The right behaviour for older men and women, following from a sound understanding of the Gospel is as given. “The older men should be reserved, dignified, moderate, sound in faith and love and constancy.” On a closer examination of this required behaviour, we notice that they are modelled on that of the consecrated men or priests. It is not difficult to understand this since the early Church had no separate institutions or seminaries to train priests. God chooses them from among the older men in the community. Thus, the demand to study and understand the Gospel revelation was required of all and not restricted to those to be ordained. As we saw yesterday, the elder or priest/bishop is chosen from married men in the community. Thus, the moral standard was something handed on to younger men by the older men. They are more morally committed to the Lord and his Church because they have made appreciable progress in the knowledge of the mystery of Jesus Christ and deeper in love with Christ and the Church. The same applies to the women. “Similarly, the older women should behave as though they were religious, with no scandal-mongering and no habitual wine-drinking—they are to be the teachers of the right behaviour and show the younger women how they should love their husbands and love their children, how they are to be sensible and chaste, and how to work in their homes, and be gentle, and do as their husbands tell them, so that the message of God is not disgraced.” The Christian homes are the original convents before the foundation of religious life and convents. Hence, the same standard of morality is expected in Christian homes as in convents, the latter being the formalisation of the former.

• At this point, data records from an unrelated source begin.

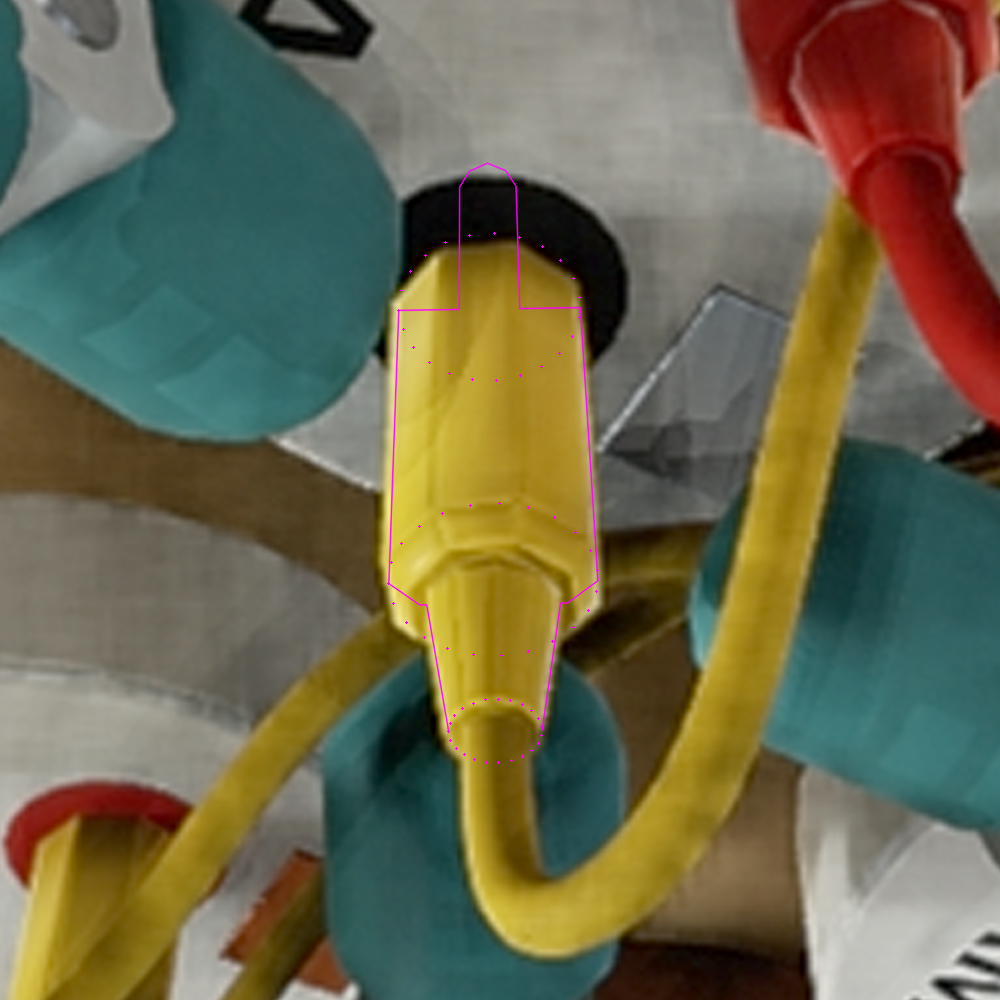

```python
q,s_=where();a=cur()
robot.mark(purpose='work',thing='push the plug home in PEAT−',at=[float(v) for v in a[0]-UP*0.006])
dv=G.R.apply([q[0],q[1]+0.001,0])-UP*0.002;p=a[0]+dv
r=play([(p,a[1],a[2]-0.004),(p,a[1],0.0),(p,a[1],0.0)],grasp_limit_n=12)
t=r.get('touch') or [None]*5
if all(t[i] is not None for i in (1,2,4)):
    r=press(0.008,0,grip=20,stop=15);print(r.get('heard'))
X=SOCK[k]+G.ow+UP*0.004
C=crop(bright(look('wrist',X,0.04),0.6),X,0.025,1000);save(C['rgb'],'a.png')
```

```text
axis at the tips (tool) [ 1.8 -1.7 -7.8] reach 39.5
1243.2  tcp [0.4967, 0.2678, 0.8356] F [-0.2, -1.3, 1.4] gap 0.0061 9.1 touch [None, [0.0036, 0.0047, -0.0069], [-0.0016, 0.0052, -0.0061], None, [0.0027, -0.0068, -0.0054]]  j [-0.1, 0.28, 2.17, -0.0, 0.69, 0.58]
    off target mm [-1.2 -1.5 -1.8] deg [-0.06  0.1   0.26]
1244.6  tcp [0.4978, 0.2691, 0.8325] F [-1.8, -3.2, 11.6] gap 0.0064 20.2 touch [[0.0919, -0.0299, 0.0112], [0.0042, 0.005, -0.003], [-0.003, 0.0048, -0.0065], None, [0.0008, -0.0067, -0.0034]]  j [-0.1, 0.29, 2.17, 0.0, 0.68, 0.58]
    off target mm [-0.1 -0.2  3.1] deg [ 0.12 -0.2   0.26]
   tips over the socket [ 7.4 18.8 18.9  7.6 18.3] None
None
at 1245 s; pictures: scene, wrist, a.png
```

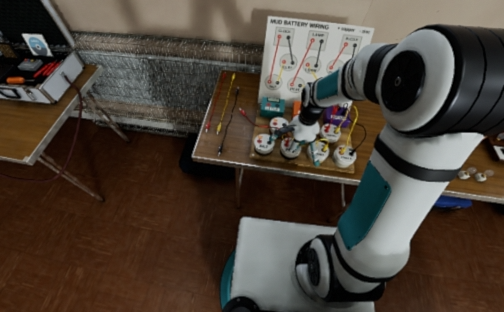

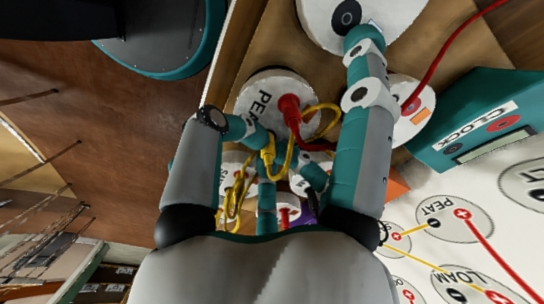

In the Gospel, our Lord explains that sound moral behaviour is an obligation for us Christians, which should flow from our internalisation of the Gospel message. We are not to expect praise for being good Christians because all we have are given us from heaven: the Gospel message, the gift of faith, the spiritual life that commences with our profession of faith, the graces we need each day to grow the spiritual life, the opportunities to exercise our faith and make it grow, etc. We should be grateful for all these gifts and joyfully do the good work assigned to us each. “So with you: when you have done all you have been told to do, say, “We are merely servants: we have done no more than our duty.” The statement of our Lord leads us to the exemplary life of St. Josaphat. Born in what is now Ukraine, he went to work in Wilno and was influenced by clergy adhering to the 1596 Union of Brest. He became a Basilian monk, then a priest, and soon was well-known as a preacher and an ascetic. At a relatively young age, he became both the bishop of Vitebsk and archbishop of Polotsk. Josaphat faced a difficult situation. He tried to unite the Ruthenian Church with Rome through synods, catechetical instruction, reform of the clergy, and personal example. Josaphat won back part of the Orthodox in that area to the union. But many remained dissident; a mob of them shot and killed him in 1623 while on a pastoral visit to Vitebsk. He is the first saint of the Eastern Church to be canonized by Rome.

Let us pray: Stir up in your Church, we pray, O Lord, the Spirit that filled Saint Josaphat as he laid down his life for the sheep, so that through his intercession we, too, may be strengthened by the same Spirit and not be afraid to lay down our life for others.